Foster has had multiple run-ins with the law since being drafted by the 49ers 31st overall in 2017 out of Alabama. He was charged in January in Alabama with second-degree marijuana possession. That charge was eventually dismissed after he completed a first-time offender diversion course.
Foster then faced more serious charges for an incident in California in February. He was initially charged in April with felonies for domestic violence, making criminal threats and weapons possession after being accused of beating up Ennis.
A judge ruled there was no probable cause on the first two charges after Ennis recanted the allegations and the judge found no other evidence to support the charges. The weapons charge was reduced to a misdemeanor and Foster pleaded no contest to that in June. He was sentenced to two years of probation, 232 hours of community service and $235 in fines.
Foster was suspended the first two games of this season for violating the NFL’s conduct and substance-abuse policies.

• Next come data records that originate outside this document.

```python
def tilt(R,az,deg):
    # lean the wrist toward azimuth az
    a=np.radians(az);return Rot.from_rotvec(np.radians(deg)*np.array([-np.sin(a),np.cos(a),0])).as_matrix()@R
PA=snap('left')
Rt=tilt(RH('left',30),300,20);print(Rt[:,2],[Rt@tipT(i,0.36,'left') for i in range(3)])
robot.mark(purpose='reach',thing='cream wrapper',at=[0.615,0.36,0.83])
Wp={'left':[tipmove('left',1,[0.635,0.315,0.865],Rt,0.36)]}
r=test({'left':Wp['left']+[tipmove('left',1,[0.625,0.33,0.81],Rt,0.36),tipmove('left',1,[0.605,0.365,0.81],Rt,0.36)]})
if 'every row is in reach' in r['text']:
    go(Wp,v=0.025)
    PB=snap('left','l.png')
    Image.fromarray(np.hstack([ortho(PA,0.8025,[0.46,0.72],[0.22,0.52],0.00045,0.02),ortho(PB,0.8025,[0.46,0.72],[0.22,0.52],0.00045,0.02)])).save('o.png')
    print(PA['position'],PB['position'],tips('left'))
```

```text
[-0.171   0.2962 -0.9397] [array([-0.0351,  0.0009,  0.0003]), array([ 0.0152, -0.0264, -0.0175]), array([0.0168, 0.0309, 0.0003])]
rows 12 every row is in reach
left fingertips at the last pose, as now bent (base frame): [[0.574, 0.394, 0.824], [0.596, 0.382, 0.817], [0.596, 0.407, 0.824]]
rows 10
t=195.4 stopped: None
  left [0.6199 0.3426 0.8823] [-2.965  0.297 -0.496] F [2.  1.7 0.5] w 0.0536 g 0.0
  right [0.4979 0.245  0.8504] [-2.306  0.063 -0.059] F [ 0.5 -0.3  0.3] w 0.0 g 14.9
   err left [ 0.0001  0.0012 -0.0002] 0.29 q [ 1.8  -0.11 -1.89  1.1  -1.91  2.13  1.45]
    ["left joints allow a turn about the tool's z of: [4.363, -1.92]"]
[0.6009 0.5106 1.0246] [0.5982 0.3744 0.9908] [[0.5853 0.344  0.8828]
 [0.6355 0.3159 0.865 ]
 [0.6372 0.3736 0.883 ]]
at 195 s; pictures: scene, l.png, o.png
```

He has struggled on the field this season as well and has dealt with shoulder and hamstring injuries. He had missed the past two games with a hamstring injury and was listed as questionable for Sunday.
Foster had 29 tackles in six games this season with no sacks, forced fumbles, fumble recoveries or interceptions. He also missed 10 tackles in six games, according to SportRadar, and has the second-highest rate of missed tackles among any linebacker with at least 200 snaps on defense.
“One of our tenets is protect the team and he didn’t protect the team,” Lynch said. “Nobody is bigger than the team. As talented a player as he was and as many positive steps he has making, we felt like this was the best decision to make.”